Todd Fisher On United States Of Bacon: There’s No Such Thing As A Bad Bacon Dish
Todd Fisher’s new Destination America series United States of Bacon kicked off this week, and we managed to steal a few minutes of his time to chat while he was in town taping an appearance on The Rachael Ray Show. Obviously the primary question on our minds was why he chose bacon from his earlier three-part mini-series United States of Food (which featured an installment each on bacon, burgers, and steak) as the focus for its own show. (You know. Apart from the obvious.)
Check out our Q&A with Todd below!
The Braiser: Please tell us you’re in New York shooting an episode of United States Of Bacon and featuring our best bacon dishes.
Todd Fisher: The reason I’m in New York is because I’m shooting The Rachael Ray Show tomorrow. All the taping for United States of Bacon is done.
Damn! So did you guys stick more to Middle America this season?
It was a good mix. We didn’t do New York this time, which is hopefully a good thing, because it means we’ll get to do it next season. But we were in Portland and Seattle. Then we went down the coast to my backyard, to East Bay and Los Angeles. And then we were in Iowa, Atlanta again, Chicago, Baltimore, Philadelphia, and Pittsburgh. Something like that. I feel like I’m missing somebody, though.
What do you think warranted bacon, of the three foods you covered in the mini-series, getting its own show?
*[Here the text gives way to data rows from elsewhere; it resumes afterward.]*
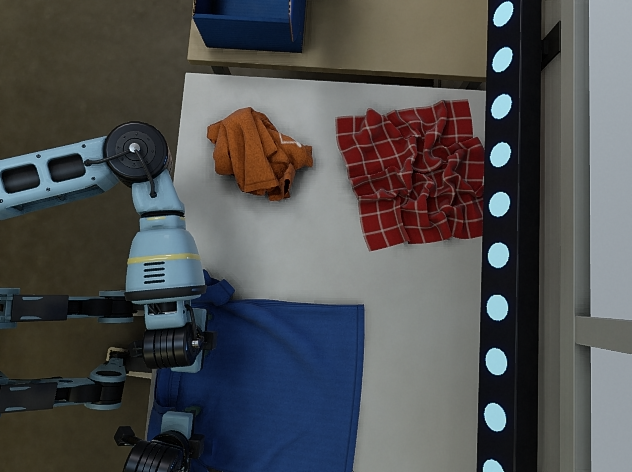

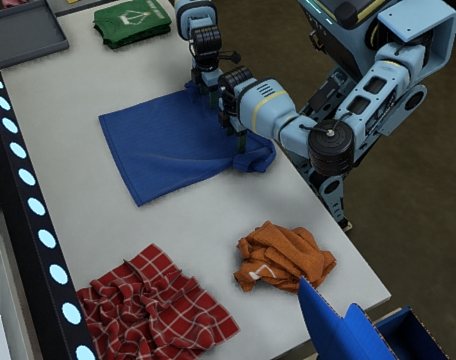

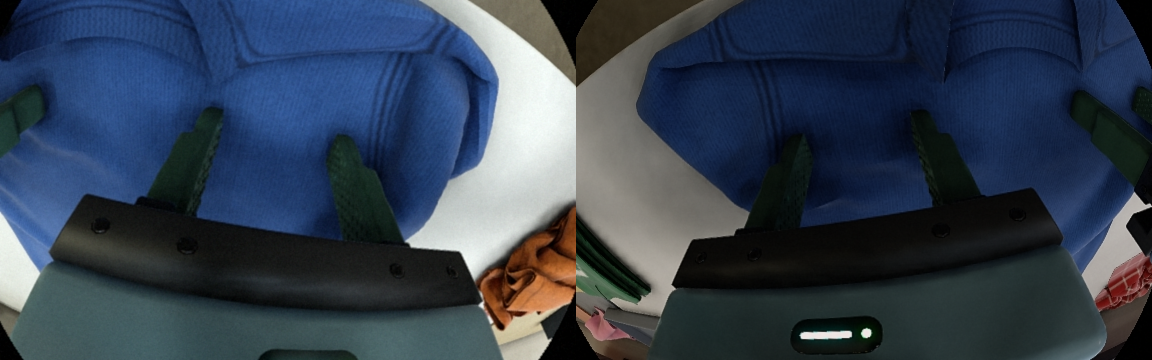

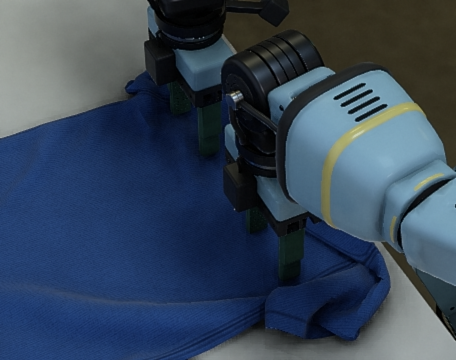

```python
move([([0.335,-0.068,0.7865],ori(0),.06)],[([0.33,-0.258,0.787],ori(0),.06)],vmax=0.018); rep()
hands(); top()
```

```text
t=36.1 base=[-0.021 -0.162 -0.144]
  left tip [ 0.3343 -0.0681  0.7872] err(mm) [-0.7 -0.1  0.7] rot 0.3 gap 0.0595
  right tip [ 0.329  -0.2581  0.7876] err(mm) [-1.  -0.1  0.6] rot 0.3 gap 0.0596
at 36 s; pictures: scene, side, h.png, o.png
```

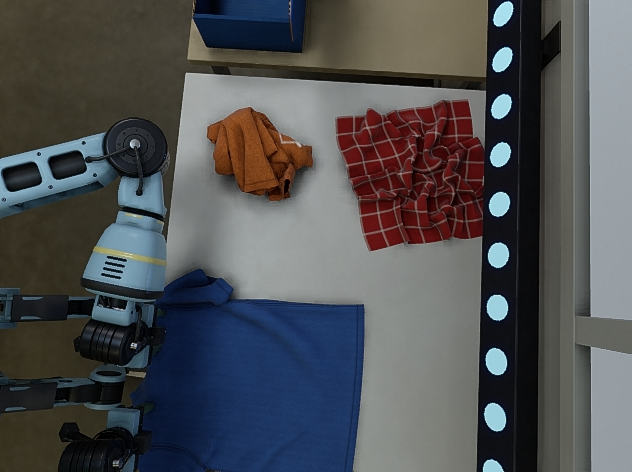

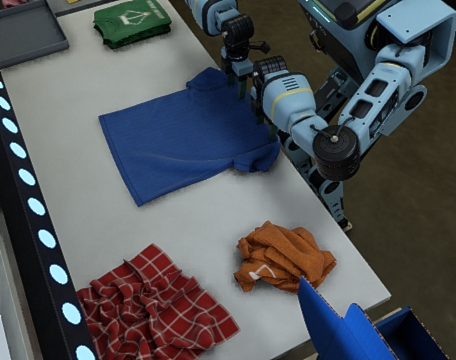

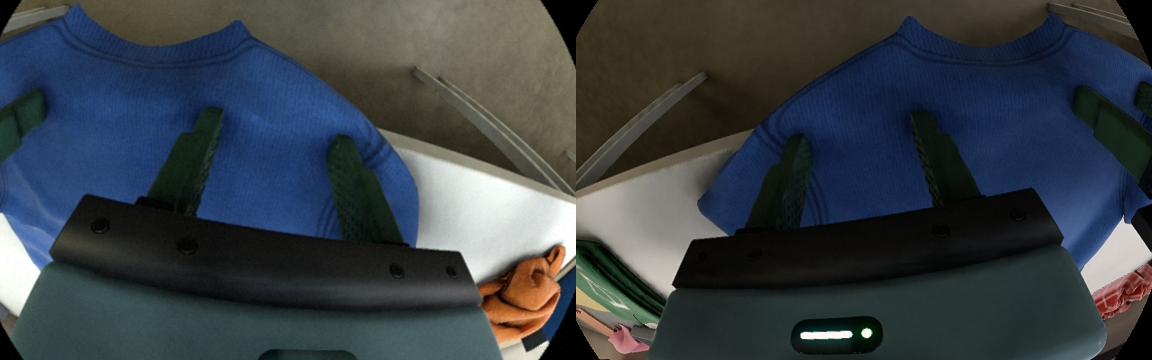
First of all, it’s bacon, so it’s quite literally and by many regards, the best ingredient in the world. And there’s such a cult-growing energy that bacon is taking on a life of it’s own. Three, four years ago, when I thought I was a bacon freak, it was nothing compared to where we are now — to people wanting to get into the grassroots of how it started, and making their own in their own backyard. And then just the versatility of the ingredient, whether it’s kind of it’s own signature middle of the plate [dish], or whether it’s used to wrap, to accent the flavor, to enhance; that kind of says it all.
We were tipped off that we should ask you about what the weirdest bacon concoctions you encountered were…
[Laughs.] It’s funny, none of them have really been weird. We went to this one place in Baltimore that was actually called Bad Decisions, and so we went through this routine, like, ‘What are going to [do]?’ Because I was thinking, ‘Bacon on anything seems to work.’ And so we kind of thought about what would be a really bad bacon decision. And we tried some weird stuff and ridiculously enough, they all worked! It was kind of frustrating. I was really trying to make a bad tasting thing!
Well, that’s the least surprising thing we’ve ever heard.